O governo de Donald Trump atropelou o Brasil e outros países latino-americanos ontem postulando a presidência do Banco Interamericano de Desenvolvimento (BID), algo que nunca ocorreu em 61 anos de história da instituição.
O Tesouro americano divulgou nota anunciando a candidatura de Mauricio Claver-Carone, conhecido como um dos assessores mais próximos de Trump. Ele é o diretor para América Latina do Conselho de Segurança Nacional.
Por uma regra não escrita, o presidente do BID vem sempre de um país da América Latina e os EUA têm a vice-presidência. Sem surpresa, o anúncio do Tesouro caiu como uma “bomba” nos meios que acompanham as atividades dessa que é a maior instituição de desenvolvimento dedicada à America Latina e Caribe, fornecendo empréstimos e assistência técnica na região.
O lançamento da candidatura americana no BID equivale a romper com o acordo entre os desenvolvidos de ter um europeu comandando o Fundo Monetário Internacional (FMI) e um americano na direção do Banco Mundial.
A ideia no Brasil era de encabeçar um bloco de países alinhados no pensamento econômico, com o candidato brasileiro Rodrigo Xavier, escolhido pelo ministro Paulo Guedes. Argentina, Bolívia, Paraguai e Costa Rica também apresentaram candidatos. O argentino é Gustavo Osvaldo Beliz, secretário de assuntos estratégicos da Presidência de Alberto Fernández, adversário ideológico do governo de Jair Bolsonaro.
Aparentemente o Tesouro americano, que esperou para ver um candidato latino com ampla experiência de setor público, acha que nenhum nome apresentado tem o perfil esperado por Washington. E assim decidiu ir adiante com seu próprio candidato.
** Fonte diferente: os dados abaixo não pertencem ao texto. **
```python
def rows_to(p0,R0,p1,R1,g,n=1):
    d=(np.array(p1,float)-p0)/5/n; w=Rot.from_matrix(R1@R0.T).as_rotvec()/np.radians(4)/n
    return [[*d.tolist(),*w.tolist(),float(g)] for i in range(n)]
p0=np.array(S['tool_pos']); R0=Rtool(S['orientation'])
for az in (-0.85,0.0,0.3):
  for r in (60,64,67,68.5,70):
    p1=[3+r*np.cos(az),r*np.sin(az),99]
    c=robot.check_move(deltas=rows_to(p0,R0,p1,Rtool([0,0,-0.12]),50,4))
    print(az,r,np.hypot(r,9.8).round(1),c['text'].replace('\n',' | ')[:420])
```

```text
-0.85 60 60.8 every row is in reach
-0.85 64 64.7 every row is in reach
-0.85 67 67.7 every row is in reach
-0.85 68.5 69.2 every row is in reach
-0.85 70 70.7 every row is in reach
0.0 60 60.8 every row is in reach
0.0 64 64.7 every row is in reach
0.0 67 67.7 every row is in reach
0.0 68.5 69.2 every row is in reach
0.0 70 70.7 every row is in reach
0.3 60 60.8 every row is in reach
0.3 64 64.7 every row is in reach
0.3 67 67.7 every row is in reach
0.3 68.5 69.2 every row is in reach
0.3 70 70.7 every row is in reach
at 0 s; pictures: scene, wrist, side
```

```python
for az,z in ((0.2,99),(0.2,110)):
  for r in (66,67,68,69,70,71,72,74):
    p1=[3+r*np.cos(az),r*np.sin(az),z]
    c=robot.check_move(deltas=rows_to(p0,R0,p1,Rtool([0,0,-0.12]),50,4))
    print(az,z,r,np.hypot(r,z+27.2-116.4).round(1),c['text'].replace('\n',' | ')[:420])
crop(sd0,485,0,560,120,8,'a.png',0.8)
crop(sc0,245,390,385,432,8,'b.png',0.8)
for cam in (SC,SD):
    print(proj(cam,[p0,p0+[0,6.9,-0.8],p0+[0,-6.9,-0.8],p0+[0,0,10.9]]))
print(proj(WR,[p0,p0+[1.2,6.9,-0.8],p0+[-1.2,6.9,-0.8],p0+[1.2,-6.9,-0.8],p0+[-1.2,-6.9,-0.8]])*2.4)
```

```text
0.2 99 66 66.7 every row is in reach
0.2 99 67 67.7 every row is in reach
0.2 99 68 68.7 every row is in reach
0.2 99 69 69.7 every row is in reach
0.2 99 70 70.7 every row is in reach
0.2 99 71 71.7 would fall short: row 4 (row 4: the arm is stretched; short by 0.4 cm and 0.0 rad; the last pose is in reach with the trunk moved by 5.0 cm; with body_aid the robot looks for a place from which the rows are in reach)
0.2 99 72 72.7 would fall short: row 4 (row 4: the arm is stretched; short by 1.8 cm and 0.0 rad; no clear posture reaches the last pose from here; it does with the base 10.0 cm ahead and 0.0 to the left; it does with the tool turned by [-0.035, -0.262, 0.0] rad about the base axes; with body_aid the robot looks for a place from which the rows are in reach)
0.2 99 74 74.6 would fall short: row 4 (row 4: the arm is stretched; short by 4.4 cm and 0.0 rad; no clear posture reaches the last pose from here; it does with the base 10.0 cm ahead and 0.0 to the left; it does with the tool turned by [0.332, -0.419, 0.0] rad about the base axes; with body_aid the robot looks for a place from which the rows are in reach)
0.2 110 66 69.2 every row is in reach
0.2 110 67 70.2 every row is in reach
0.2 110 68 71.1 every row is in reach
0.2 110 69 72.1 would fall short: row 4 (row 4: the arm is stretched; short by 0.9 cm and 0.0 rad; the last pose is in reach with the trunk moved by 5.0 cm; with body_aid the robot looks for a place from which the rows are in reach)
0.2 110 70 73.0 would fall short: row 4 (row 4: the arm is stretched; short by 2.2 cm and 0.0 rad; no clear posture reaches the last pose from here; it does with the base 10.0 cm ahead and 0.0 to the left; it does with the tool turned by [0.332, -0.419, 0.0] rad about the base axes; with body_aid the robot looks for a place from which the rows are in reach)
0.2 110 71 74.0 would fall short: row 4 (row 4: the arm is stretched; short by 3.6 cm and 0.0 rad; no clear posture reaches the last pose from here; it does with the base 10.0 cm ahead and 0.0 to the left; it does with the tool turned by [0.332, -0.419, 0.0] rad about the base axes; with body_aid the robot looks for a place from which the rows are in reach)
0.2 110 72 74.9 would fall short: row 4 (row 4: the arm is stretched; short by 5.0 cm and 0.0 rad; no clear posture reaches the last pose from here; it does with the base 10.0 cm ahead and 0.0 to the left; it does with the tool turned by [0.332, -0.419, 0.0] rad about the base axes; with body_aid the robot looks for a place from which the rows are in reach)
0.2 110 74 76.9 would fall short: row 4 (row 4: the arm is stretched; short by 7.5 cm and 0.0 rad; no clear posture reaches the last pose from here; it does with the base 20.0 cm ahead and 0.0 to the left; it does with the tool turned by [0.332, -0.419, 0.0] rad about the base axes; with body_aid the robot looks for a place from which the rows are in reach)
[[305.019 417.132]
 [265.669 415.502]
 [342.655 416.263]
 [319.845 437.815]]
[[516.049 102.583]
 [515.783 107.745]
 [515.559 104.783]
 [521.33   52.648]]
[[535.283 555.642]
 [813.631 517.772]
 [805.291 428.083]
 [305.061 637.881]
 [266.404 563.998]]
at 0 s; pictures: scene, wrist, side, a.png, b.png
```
Uma das interpretações nos meios financeiros é que o governo Trump quer forçar uma negociação com essa candidatura “extemporânea”. Até porque não faz sentido em um banco, em que a maioria do capital é da região, ter um presidente americano, principalmente depois da grande discussão de democratizar a liderança das instituições multilaterais.
O governo brasileiro terá de reexaminar agora a candidatura de Rodrigo Xavier. No mínimo, a negociação para ganhar votos agora será muito mais dura. O secretário do Tesouro dos EUA, Steven Mnuchin, telefonou na segunda-feira para o ministro Paulo Guedes, mas não se sabe se ele tocou na questão da presidência do BID.
Em todo caso, ainda há tempo para muita barganha e alguns não descartam a possibilidade reverter a situação. As candidaturas serão registradas em julho, para a eleição em setembro.
Mauricio Claver-Carone é cubano-americano e já foi antes vetado pelo atual presidente, Luis Alberto Moreno, para a vice-presidência normalmente reservada aos americanos. Agora Carone aparece como candidato a presidente, e certos observadores acham que Washington pode acabar saindo no mínimo com ele como vice-presidente na próxima gestão, como parte de negociações.
Os EUA têm 30% do capital do BID, com a maior contribuição. Para a presidência, ganha quem tem apoio de 50% mais 1% de votos do capital, mas também os votos de metade mais 1 entre os países latino-americanos. O BID também tem sócios de outras regiões.
O mandato na direção do BID é de cinco anos, com possibilidade de seus presidentes disputarem três reeleições. Por isso, até agora o banco só teve quatro presidentes: Felipe Herrera (Chile), Antonio Ortiz Mena (México), Enrique Iglesias (Uruguai) e Luis Alberto Moreno (Colômbia), que agora deixará o cargo após 15 anos.
O Valor apurou que o presidente da Colômbia, Iván Duque, telefonou a Trump pedindo apoio para uma extensão do mandato de Moreno, mas não foi atendido.
Antes de trabalhar no governo Trump, Maurice Claver-Carone ocupou uma diretoria-executiva do FMI e foi assessor no Departamento do Tesouro. Também dirigiu o Comitê de Ação Política EUA-Cuba Democracia. Foi um duro opositor da política de aproximação com Cuba durante a presidência de Barack Obama. Com Trump, tem influenciado a estratégia de confronto com o regime de Nicolás Maduro na Venezuela.